Они ехали в темной машине через спящую Москву. Его лица, да и его самого не было видно. Лишь странно волнующее ощущение близости мужчины, распространявшего с каждым выдохом винные пары.
- А ты когда-нибудь целовался? – вдруг спросила она.
- ...Н...нет. – Миша благославлял темноту за то, что Катя не могла видеть, как он покраснел.
- Не хочешь узнать, что это такое? - Она невольно вспомнила ту, другую ночь, когда умоляла Марка поцеловать ее и получила грубый, оскорбительный отпор. «Вспомнила» - не то слово, поскольку она никогда этого не забывала.
Миша заерзал, запыхтел, неумело навалился на нее. Ему не сразу удалось отыскать в темноте ее губы, отчего на ее щеках остался мокрый след, как от улитки. «Да это уже не улитка, а целая медуза, залепившая мне рот и нос! Этак и задохнуться не долго», - с отвращением подумала Катя, энергично оттолкивая его:
- Извини. Я, кажется, неудачно пошутила, - пробормотала она, шаря трясущимися руками в сумочке в поисках носового платка. – И зачем только люди придумали поцелуи. Это же не гигиенично.
Отодвинувшись в дальний угол машины, он молчал всю оставшуюся часть пути. Но вовсе не от того, что расстроился, потому как не был влюблен в нее. Он и на поцелуй-то согласился скорее всего из нежелания задеть ее отказом. Но, как существо ущербное, он был самолюбив, легко уязвим, мнителен и обидчив. Прежде чем выйти из машины у своего дома, Катя сказала:
- Мишка, только ты пожалуйста не делай никаких выводов. Мы с тобой были и остаемся друзьями. А это... Видно вино в голову ударило. И ничего больше. Договорились?

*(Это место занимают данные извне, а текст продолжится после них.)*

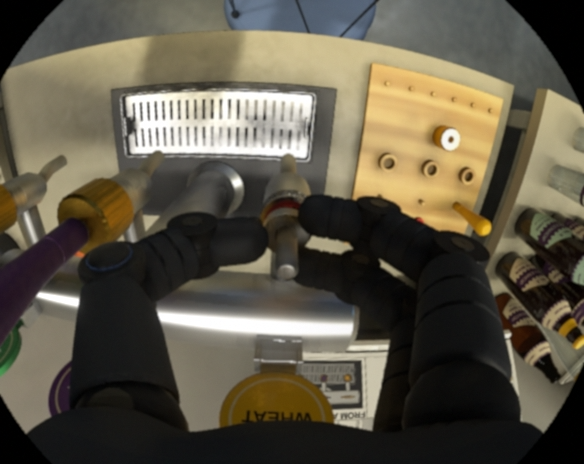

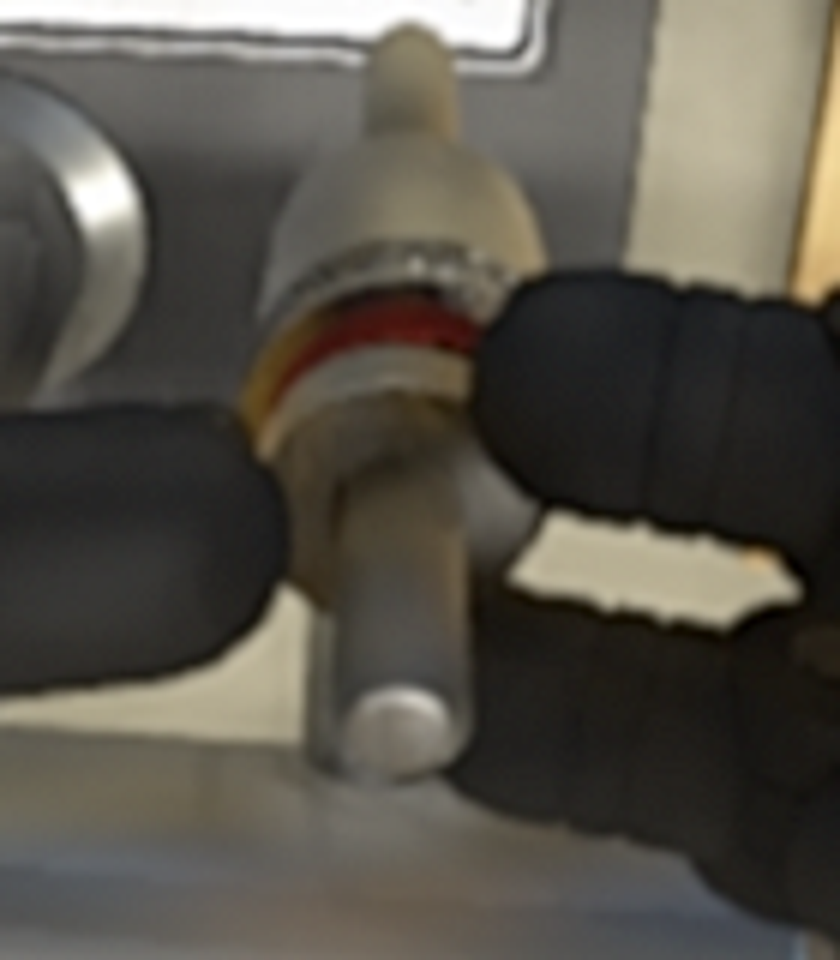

- О чем тут договариваться. Все и так ясно, - буркнул он из темноты машины. - Еще раз спасибо за вечер. Спокойной ночи.
ГЛАВА ПЯТАЯ
С любопытством и изумлением Катя наблюдала за тем, как Москва энергично выкарабкивалась из постсоветского коллапса. Ее жители, 70 лет прозябавшие вместе со своей страной в глухой изоляции, знавшие про весь прочий – не советский – мир только то, что он, как и положено капитализму, благополучно загнивает, вдруг воочую увидели, как пресловутое буржуазное изобилие хлынуло на улицы их города, атакуя неподготовленное к столь быстрым переменам сознание людей.
Шикарные иномарки, частные рестораны, магазины, гостиницы, фирмы с высокомерными охранниками у помпезных, одетых в мрамор и бронзу подъездов, загородные виллы за глухими кирпичными заборами, двух- и трехэтажные квартиры в новых элитных домах гостиничного типа, респектабельные, самоуверенные молодые люди в сногсшибательных туалетах, в дорогих мехах. Фирменные «Дома», о которых прежде знали лишь понаслышке, супермаркеты, стриптиз-клубы, гольфклубы и просто клубы для избранных. И казино, казино, казино.
Само собой разумелось, что все эти, будоражащие воображение нововведения становились достоянием лишь весьма незначительной части населения. Большинство же, не поспевая за смерчеподобным вращением времени, все еще пребывало в ступорозном состоянии, не понимая, что с ними происходит, куда несет их водоворот событий. Перестраиваться, менять психологию дело сложное и болезненное, да и не каждому под силу. Те, что вовремя сориентировались, рискуя и балансируя на острие криминального ножа, в немыслимо короткий срок выскочили в «элиту», в родоначальников новой русской буржуазии, пышно расцветавшей на золотоносных останках разграбленного и попранного социализма. Несориентировавшимся же оставалось лишь с завистью следить за их головокружительным взлетом, все глубже увязая в нищете и прозябании.